特に理学療法士の方や作業療法士の方向けの内容となっておりますので、ぜひ最後までご覧いただき明日の臨床に活かして頂けると嬉しいです。
脳卒中後における運動機能回復のためのリハビリテーション戦略
脳卒中後発症初期から3ヶ月までに行いたいリハビリ
私たち人が手足を円滑に動かせるのは、脳内にある皮質脊髄路という伝導路(神経を介した情報)が動かしたい筋肉に対して指令を送ることで成り立っています。
しかし、脳卒中を発症するとこの皮質脊髄路が絶たれ、手足に運動の指令が送れなくなります。これが脳卒中後に『運動麻痺』が生じる原因です。
そして、この皮質脊髄路は発症後急性期から急激に減衰し約3ヶ月で消失すると言われています。
ただし、これは運動麻痺によって麻痺側の手足を使わないことによって生じる退行性変化であることから、(皮質脊髄路の)減衰を最小限に食い止めることも可能です。
そのためには、特に発症後急性期〜3ヶ月以内のリハビリテーションにおいては一次運動野の興奮を促す(皮質脊髄路の発火)ようなリハビリの設計がとても重要となってきます。
脳卒中後に推奨されている3つのリハビリ戦略
Shsrmaらは、脳卒中後の運動機能回復に効果的な介入を3つの枠組みで提唱しています。
それがこちら。
② 運動実行による皮質脊髄路の発火
③ 感覚フィードバック
① 運動先行型の脳活動
運動先行型の脳活動を具体的に、臨床の方法論に落とし込むとしたら『運動イメージ訓練』や『運動観察療法』がこれにあたります。
② 運動実行による皮質脊髄路の発火
運動実行による皮質脊髄路の発火、これを臨床の方法論に落とし込むならば『CI療法』や『課題指向型訓練』があてはまります。

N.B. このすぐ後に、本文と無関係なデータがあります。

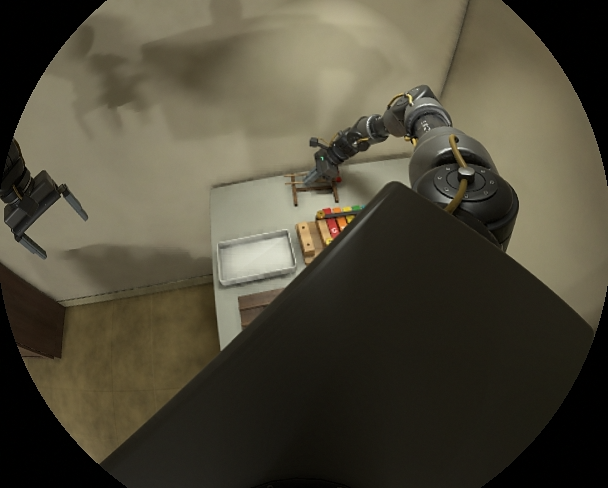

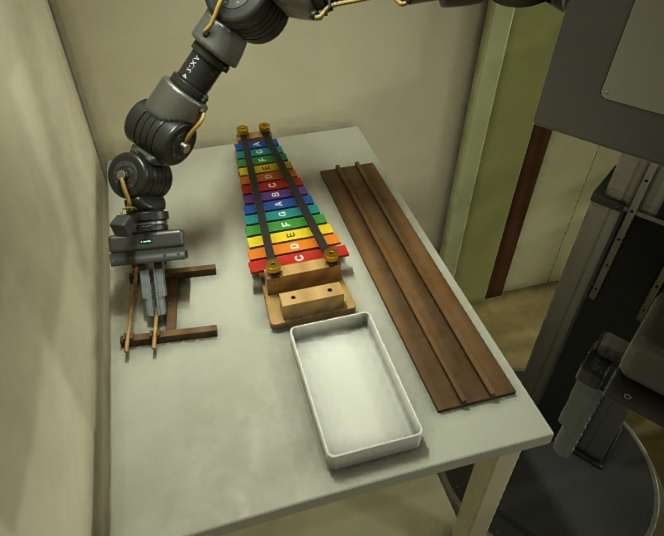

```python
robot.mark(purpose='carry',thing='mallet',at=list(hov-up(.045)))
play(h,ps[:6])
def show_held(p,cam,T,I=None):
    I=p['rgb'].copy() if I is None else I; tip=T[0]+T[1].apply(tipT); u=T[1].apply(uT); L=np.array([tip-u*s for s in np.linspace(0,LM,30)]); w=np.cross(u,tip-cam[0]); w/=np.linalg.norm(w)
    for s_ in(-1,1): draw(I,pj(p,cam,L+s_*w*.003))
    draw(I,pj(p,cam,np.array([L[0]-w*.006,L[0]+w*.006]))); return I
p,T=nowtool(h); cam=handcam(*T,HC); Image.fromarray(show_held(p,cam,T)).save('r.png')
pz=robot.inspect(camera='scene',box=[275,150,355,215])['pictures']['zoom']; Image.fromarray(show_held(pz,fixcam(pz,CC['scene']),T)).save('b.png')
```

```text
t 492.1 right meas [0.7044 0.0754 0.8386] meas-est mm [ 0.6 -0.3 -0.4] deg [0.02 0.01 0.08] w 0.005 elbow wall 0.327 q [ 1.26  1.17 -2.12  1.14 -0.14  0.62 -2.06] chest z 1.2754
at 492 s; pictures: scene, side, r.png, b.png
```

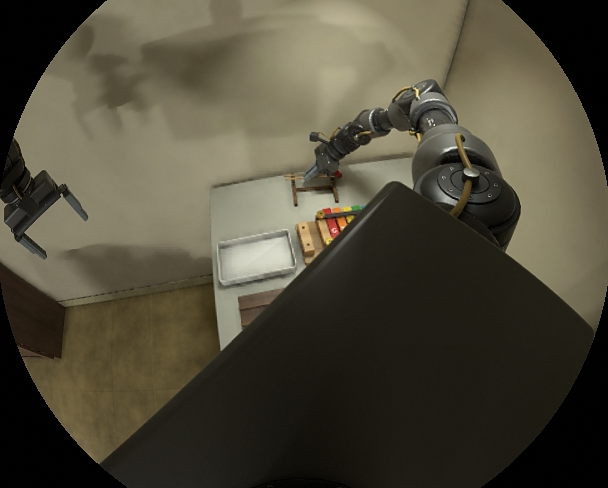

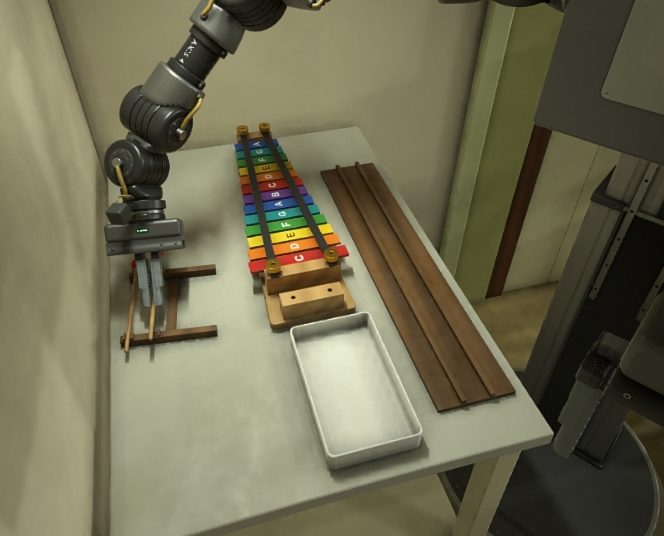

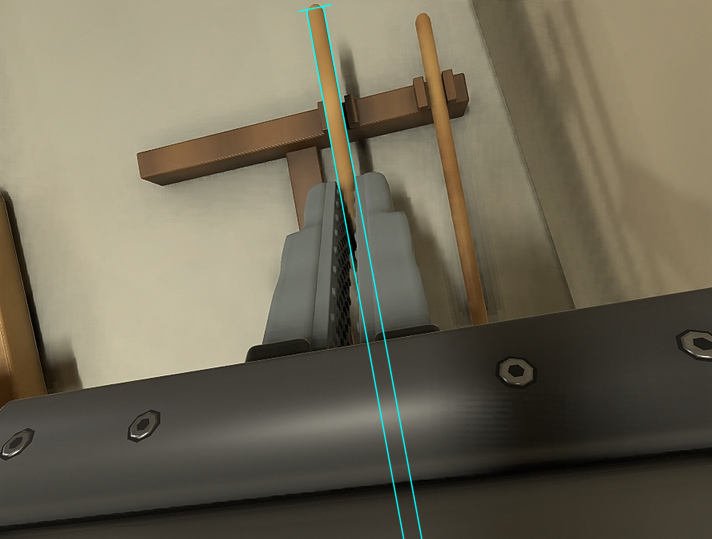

つまり、先ほど脳卒中後急性期〜3ヶ月の間においては皮質脊髄路の発火を促すリハビリテーションをデザインした方が良いと述べましたが、実際に方法論に落とし込むと上記で挙げている『CI療法』や『課題指向型訓練』が有効になってくるというわけです。
ただし、注意点があります。
それは、脳卒中発症後急性期もしくは重度の麻痺がある患者様に対して『CI療法』はそこまで効果が高くないというエビデンスがあることです。
確かにCI療法のような麻痺側の強制使用を行う訓練は皮質脊髄路の発火を促しやすい一方で、課題の難易度が高すぎ麻痺側に対する嫌悪感が増してしまう(学習性無力感)というケースもあります。
そのため、CI療法を実施する際には発症からの時期、そして対象者の運動機能の程度を鑑みながら実施を検討すると良いかもしれません。
③ 感覚フィードバック
感覚フィードバックを実際の臨床に落とし込むならば、例えば『電気刺激療法』や『徒手療法』といった介入がこれに当てはまるかと思います。
実は、触覚をはじめとする感覚フィードバックを繰り返し行うことによって、麻痺側の運動機能が向上するという研究がいくつかあり、そのメカニズムとしては、運動指令の出発点である『一次運動野』と感覚の中枢部である『体性感覚野』が機能的に連結しているという事実がその背景として考えれれています。
また、もう一つ感覚フィードバックが運動機能の向上に寄与する理由としては、一次運動野そのものにも感覚情報が入力されるからです。
具体的には、一次運動野はブロードマンのエリアでいうと4野になりますが、実はこれは『4a野』と『4p野』というふうに2つに分けられます。
そして、4a野と4p野にはそれぞれ感覚情報が到達する事がわかっていて、4a野には『筋・関節の固有感覚』が、4p野には『皮膚感覚』が豊富に入力されるのです。
このように、本来運動実行の中枢と考えられていた一次運動野にも感覚情報が入力されることから、感覚フィードバックによっても運動機能回復が図れるということが近年明らかになってきています。
脳卒中後リハビリテーションに有効なたった一つの治療法はない
脳卒中後のリハビリテーションで大切なこと。
それは、発症からの時期や病態を把握し「どの機能の回復を果たしたいのか?」という明確な問いに対して、適切な治療方法を意思決定することです。
ゆえに、どの病態にも有効なたった一つの治療法などは存在せず、感覚フィードバックが乏しいのであれば電気刺激や徒手療法を、運動のイメージはできるが麻痺側の随意性そのものが乏しい場合は、課題指向型訓練をメインに据え置き皮質脊髄路の発火を促すような手続きを踏む。
こういった、病態に基づくリハビリテーションの選択が非常に重要になってくると私たちは考えています。